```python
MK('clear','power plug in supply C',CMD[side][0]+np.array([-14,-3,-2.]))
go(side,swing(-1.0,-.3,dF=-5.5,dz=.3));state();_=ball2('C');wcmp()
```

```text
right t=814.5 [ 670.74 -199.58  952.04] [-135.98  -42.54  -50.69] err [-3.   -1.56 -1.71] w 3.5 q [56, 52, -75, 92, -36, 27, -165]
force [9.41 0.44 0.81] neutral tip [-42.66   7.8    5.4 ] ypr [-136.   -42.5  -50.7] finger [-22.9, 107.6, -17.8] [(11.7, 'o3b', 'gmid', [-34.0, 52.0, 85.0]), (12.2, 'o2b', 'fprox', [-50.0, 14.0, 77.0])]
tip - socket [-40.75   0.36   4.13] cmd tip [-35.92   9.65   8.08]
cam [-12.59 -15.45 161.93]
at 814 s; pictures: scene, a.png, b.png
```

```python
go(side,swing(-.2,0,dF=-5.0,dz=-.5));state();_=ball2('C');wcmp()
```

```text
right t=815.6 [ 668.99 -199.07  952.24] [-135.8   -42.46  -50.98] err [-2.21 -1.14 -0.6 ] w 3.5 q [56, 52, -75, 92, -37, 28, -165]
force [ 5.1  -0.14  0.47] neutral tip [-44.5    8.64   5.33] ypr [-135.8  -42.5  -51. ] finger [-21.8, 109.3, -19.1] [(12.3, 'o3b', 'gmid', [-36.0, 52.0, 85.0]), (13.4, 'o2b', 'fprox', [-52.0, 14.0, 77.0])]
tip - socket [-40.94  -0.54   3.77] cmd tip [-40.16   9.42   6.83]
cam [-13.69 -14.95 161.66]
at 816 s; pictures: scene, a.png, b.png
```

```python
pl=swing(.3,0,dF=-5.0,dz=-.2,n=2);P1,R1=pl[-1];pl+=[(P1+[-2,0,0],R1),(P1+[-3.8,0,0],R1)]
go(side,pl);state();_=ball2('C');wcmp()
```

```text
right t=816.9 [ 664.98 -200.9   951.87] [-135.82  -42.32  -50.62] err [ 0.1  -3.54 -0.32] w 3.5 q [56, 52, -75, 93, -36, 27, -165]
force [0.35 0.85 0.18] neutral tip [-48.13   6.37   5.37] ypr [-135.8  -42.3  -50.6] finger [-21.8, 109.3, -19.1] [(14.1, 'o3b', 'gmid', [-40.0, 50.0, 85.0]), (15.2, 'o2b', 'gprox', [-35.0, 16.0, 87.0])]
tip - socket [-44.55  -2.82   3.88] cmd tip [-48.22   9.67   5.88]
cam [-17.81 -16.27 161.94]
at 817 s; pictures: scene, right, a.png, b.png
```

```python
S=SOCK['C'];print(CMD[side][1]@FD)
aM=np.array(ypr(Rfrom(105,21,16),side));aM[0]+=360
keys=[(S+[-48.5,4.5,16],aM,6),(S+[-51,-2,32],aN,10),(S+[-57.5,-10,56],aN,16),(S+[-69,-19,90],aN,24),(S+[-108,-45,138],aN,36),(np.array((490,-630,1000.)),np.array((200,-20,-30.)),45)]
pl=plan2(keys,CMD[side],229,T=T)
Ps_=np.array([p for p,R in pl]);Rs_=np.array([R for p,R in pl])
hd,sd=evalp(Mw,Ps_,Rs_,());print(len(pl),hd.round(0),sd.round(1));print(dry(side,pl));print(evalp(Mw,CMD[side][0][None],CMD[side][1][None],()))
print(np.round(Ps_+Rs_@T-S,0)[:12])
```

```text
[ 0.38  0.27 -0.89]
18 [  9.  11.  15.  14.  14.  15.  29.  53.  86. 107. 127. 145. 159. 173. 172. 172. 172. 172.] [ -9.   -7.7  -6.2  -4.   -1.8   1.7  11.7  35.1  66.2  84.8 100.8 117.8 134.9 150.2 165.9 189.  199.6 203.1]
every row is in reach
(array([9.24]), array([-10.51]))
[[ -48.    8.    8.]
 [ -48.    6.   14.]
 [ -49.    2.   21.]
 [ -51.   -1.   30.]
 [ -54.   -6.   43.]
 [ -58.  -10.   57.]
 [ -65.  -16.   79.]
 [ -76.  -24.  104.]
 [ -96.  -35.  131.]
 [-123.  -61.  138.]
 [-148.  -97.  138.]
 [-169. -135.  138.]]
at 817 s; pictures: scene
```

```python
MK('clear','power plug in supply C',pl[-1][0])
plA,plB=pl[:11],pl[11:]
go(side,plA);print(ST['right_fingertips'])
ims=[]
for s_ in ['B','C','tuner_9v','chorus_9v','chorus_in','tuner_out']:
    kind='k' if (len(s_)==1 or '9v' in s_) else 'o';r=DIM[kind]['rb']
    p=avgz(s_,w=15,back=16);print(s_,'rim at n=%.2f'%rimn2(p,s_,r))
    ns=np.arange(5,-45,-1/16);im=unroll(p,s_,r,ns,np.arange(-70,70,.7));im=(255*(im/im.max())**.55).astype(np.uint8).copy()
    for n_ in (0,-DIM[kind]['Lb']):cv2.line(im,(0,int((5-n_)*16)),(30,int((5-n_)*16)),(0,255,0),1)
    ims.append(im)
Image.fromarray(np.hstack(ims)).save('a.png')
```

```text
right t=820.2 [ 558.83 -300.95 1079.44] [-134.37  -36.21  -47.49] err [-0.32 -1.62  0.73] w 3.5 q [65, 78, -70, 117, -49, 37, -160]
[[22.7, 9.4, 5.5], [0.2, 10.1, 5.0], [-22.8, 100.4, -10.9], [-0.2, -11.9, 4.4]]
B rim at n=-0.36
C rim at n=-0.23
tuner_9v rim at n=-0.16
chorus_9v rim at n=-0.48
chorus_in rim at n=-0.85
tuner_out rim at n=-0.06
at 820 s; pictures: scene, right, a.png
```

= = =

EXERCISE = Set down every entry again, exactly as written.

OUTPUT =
```python
MK('clear','power plug in supply C',CMD[side][0]+np.array([-14,-3,-2.]))
go(side,swing(-1.0,-.3,dF=-5.5,dz=.3));state();_=ball2('C');wcmp()
```

```text
right t=814.5 [ 670.74 -199.58  952.04] [-135.98  -42.54  -50.69] err [-3.   -1.56 -1.71] w 3.5 q [56, 52, -75, 92, -36, 27, -165]
force [9.41 0.44 0.81] neutral tip [-42.66   7.8    5.4 ] ypr [-136.   -42.5  -50.7] finger [-22.9, 107.6, -17.8] [(11.7, 'o3b', 'gmid', [-34.0, 52.0, 85.0]), (12.2, 'o2b', 'fprox', [-50.0, 14.0, 77.0])]
tip - socket [-40.75   0.36   4.13] cmd tip [-35.92   9.65   8.08]
cam [-12.59 -15.45 161.93]
at 814 s; pictures: scene, a.png, b.png
```

```python
go(side,swing(-.2,0,dF=-5.0,dz=-.5));state();_=ball2('C');wcmp()
```

```text
right t=815.6 [ 668.99 -199.07  952.24] [-135.8   -42.46  -50.98] err [-2.21 -1.14 -0.6 ] w 3.5 q [56, 52, -75, 92, -37, 28, -165]
force [ 5.1  -0.14  0.47] neutral tip [-44.5    8.64   5.33] ypr [-135.8  -42.5  -51. ] finger [-21.8, 109.3, -19.1] [(12.3, 'o3b', 'gmid', [-36.0, 52.0, 85.0]), (13.4, 'o2b', 'fprox', [-52.0, 14.0, 77.0])]
tip - socket [-40.94  -0.54   3.77] cmd tip [-40.16   9.42   6.83]
cam [-13.69 -14.95 161.66]
at 816 s; pictures: scene, a.png, b.png
```

```python
pl=swing(.3,0,dF=-5.0,dz=-.2,n=2);P1,R1=pl[-1];pl+=[(P1+[-2,0,0],R1),(P1+[-3.8,0,0],R1)]
go(side,pl);state();_=ball2('C');wcmp()
```

```text
right t=816.9 [ 664.98 -200.9   951.87] [-135.82  -42.32  -50.62] err [ 0.1  -3.54 -0.32] w 3.5 q [56, 52, -75, 93, -36, 27, -165]
force [0.35 0.85 0.18] neutral tip [-48.13   6.37   5.37] ypr [-135.8  -42.3  -50.6] finger [-21.8, 109.3, -19.1] [(14.1, 'o3b', 'gmid', [-40.0, 50.0, 85.0]), (15.2, 'o2b', 'gprox', [-35.0, 16.0, 87.0])]
tip - socket [-44.55  -2.82   3.88] cmd tip [-48.22   9.67   5.88]
cam [-17.81 -16.27 161.94]
at 817 s; pictures: scene, right, a.png, b.png
```

```python
S=SOCK['C'];print(CMD[side][1]@FD)
aM=np.array(ypr(Rfrom(105,21,16),side));aM[0]+=360
keys=[(S+[-48.5,4.5,16],aM,6),(S+[-51,-2,32],aN,10),(S+[-57.5,-10,56],aN,16),(S+[-69,-19,90],aN,24),(S+[-108,-45,138],aN,36),(np.array((490,-630,1000.)),np.array((200,-20,-30.)),45)]
pl=plan2(keys,CMD[side],229,T=T)
Ps_=np.array([p for p,R in pl]);Rs_=np.array([R for p,R in pl])
hd,sd=evalp(Mw,Ps_,Rs_,());print(len(pl),hd.round(0),sd.round(1));print(dry(side,pl));print(evalp(Mw,CMD[side][0][None],CMD[side][1][None],()))
print(np.round(Ps_+Rs_@T-S,0)[:12])
```

```text
[ 0.38  0.27 -0.89]
18 [  9.  11.  15.  14.  14.  15.  29.  53.  86. 107. 127. 145. 159. 173. 172. 172. 172. 172.] [ -9.   -7.7  -6.2  -4.   -1.8   1.7  11.7  35.1  66.2  84.8 100.8 117.8 134.9 150.2 165.9 189.  199.6 203.1]
every row is in reach
(array([9.24]), array([-10.51]))
[[ -48.    8.    8.]
 [ -48.    6.   14.]
 [ -49.    2.   21.]
 [ -51.   -1.   30.]
 [ -54.   -6.   43.]
 [ -58.  -10.   57.]
 [ -65.  -16.   79.]
 [ -76.  -24.  104.]
 [ -96.  -35.  131.]
 [-123.  -61.  138.]
 [-148.  -97.  138.]
 [-169. -135.  138.]]
at 817 s; pictures: scene
```

```python
MK('clear','power plug in supply C',pl[-1][0])
plA,plB=pl[:11],pl[11:]
go(side,plA);print(ST['right_fingertips'])
ims=[]
for s_ in ['B','C','tuner_9v','chorus_9v','chorus_in','tuner_out']:
    kind='k' if (len(s_)==1 or '9v' in s_) else 'o';r=DIM[kind]['rb']
    p=avgz(s_,w=15,back=16);print(s_,'rim at n=%.2f'%rimn2(p,s_,r))
    ns=np.arange(5,-45,-1/16);im=unroll(p,s_,r,ns,np.arange(-70,70,.7));im=(255*(im/im.max())**.55).astype(np.uint8).copy()
    for n_ in (0,-DIM[kind]['Lb']):cv2.line(im,(0,int((5-n_)*16)),(30,int((5-n_)*16)),(0,255,0),1)
    ims.append(im)
Image.fromarray(np.hstack(ims)).save('a.png')
```

```text
right t=820.2 [ 558.83 -300.95 1079.44] [-134.37  -36.21  -47.49] err [-0.32 -1.62  0.73] w 3.5 q [65, 78, -70, 117, -49, 37, -160]
[[22.7, 9.4, 5.5], [0.2, 10.1, 5.0], [-22.8, 100.4, -10.9], [-0.2, -11.9, 4.4]]
B rim at n=-0.36
C rim at n=-0.23
tuner_9v rim at n=-0.16
chorus_9v rim at n=-0.48
chorus_in rim at n=-0.85
tuner_out rim at n=-0.06
at 820 s; pictures: scene, right, a.png
```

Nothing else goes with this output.